La perdita d’acqua: un problema di sicurezza e responsabilità
La condensa prodotta dal condizionatore è un fenomeno normale, ma la sua gestione è una precisa responsabilità del proprietario dell’impianto. Lasciare che l’acqua goccioli liberamente sul suolo pubblico, sul marciapiede condominiale o sui balconi sottostanti costituisce un illecito. I rischi associati sono diversi:
- Pericolo di cadute: L’acqua che si accumula sul selciato può renderlo scivoloso. Il rischio aumenta esponenzialmente durante l’inverno, quando le basse temperature possono trasformare la perdita in una lastra di ghiaccio, mettendo in pericolo l’incolumità di chi passa, in particolare bambini e anziani.
- Danni materiali: Lo sgocciolamento continuo può danneggiare la facciata dell’edificio, i balconi, le tende da sole o altri beni di proprietà dei vicini sottostanti.
- Disturbo della quiete: Il rumore costante delle gocce che cadono può diventare un elemento di disturbo, specialmente durante le ore notturne.
Una recente sentenza del tribunale di Terni (n. 572/2022) ha confermato questi principi. In un caso specifico, un condominio aveva citato in giudizio un residente proprio per i problemi causati dal suo climatizzatore. Il giudice ha stabilito che, anche se l’installazione non violava il decoro architettonico, il proprietario era tenuto a mettere in sicurezza l’impianto, adottando “le opportune cautele di raccolta dell’acqua o altro dispositivo” per evitare qualsiasi fuoriuscita sul passaggio comune.

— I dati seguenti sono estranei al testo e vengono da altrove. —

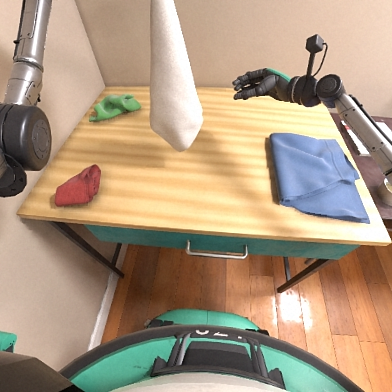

Cosa fare se il condizionatore del vicino perde acqua
Se ti trovi a subire i disagi causati dalla perdita d’acqua del condizionatore di un vicino, hai il diritto di chiedere che il problema venga risolto. È consigliabile procedere per gradi per mantenere buoni rapporti di vicinato e arrivare a una soluzione efficace.
- Dialogo amichevole: Il primo passo è sempre parlare direttamente con il vicino. Spesso la persona potrebbe non essere pienamente consapevole del disagio o del pericolo che sta causando. Una conversazione pacata è il modo più rapido per risolvere la questione.

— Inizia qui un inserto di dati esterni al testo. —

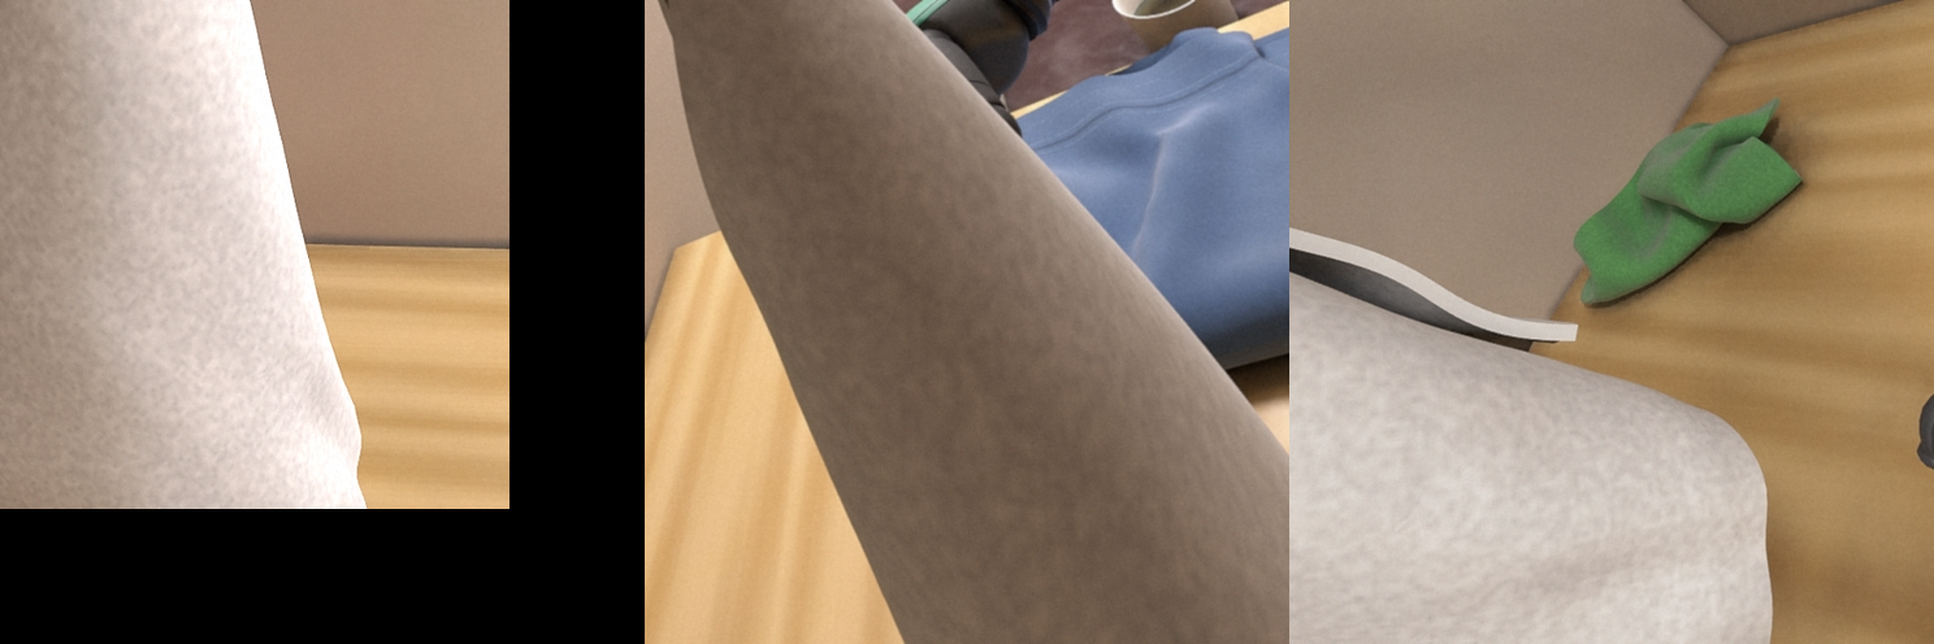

- Segnalazione all’amministratore: Se il dialogo non porta a risultati, è opportuno coinvolgere l’amministratore di condominio. L’amministratore ha il dovere di far rispettare il regolamento condominiale e può inviare una comunicazione formale al condomino inadempiente, intimandogli di risolvere il problema.
- Diffida formale: Qualora anche l’intervento dell’amministratore si rivelasse inefficace, il passo successivo è l’invio di una lettera di diffida tramite un legale o un’associazione di consumatori. Questo atto formale intima al vicino di provvedere alla messa a norma dell’impianto entro un termine preciso, avvisandolo che in caso contrario si procederà per vie legali.

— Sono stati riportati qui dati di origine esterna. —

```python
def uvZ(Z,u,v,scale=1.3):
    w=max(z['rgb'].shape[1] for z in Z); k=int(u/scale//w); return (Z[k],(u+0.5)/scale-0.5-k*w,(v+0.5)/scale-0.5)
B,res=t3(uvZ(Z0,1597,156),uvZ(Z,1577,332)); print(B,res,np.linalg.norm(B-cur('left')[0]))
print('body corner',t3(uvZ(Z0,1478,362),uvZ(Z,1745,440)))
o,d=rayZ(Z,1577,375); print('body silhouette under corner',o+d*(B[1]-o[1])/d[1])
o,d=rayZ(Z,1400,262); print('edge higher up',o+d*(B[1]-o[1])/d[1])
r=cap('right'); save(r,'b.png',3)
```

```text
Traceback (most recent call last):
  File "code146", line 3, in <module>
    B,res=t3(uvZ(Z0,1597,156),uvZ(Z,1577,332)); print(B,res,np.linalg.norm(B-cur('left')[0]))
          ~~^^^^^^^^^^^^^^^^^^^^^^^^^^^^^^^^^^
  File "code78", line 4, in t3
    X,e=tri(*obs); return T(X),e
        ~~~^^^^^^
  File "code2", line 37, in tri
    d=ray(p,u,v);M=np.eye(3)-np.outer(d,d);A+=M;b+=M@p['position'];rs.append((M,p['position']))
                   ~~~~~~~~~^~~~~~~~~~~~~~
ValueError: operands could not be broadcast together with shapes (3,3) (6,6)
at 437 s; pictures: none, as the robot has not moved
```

- Azione legale: Come ultima risorsa, è possibile avviare un’azione legale. Si può richiedere al giudice un provvedimento d’urgenza per far cessare lo stillicidio e, se si sono subiti danni materiali, avviare una causa per il risarcimento.
La soluzione tecnica al problema è solitamente semplice ed economica. Spesso è sufficiente installare un piccolo tubo per convogliare la condensa in un recipiente di raccolta o direttamente in un canale di scolo, eliminando così ogni rischio e disturbo.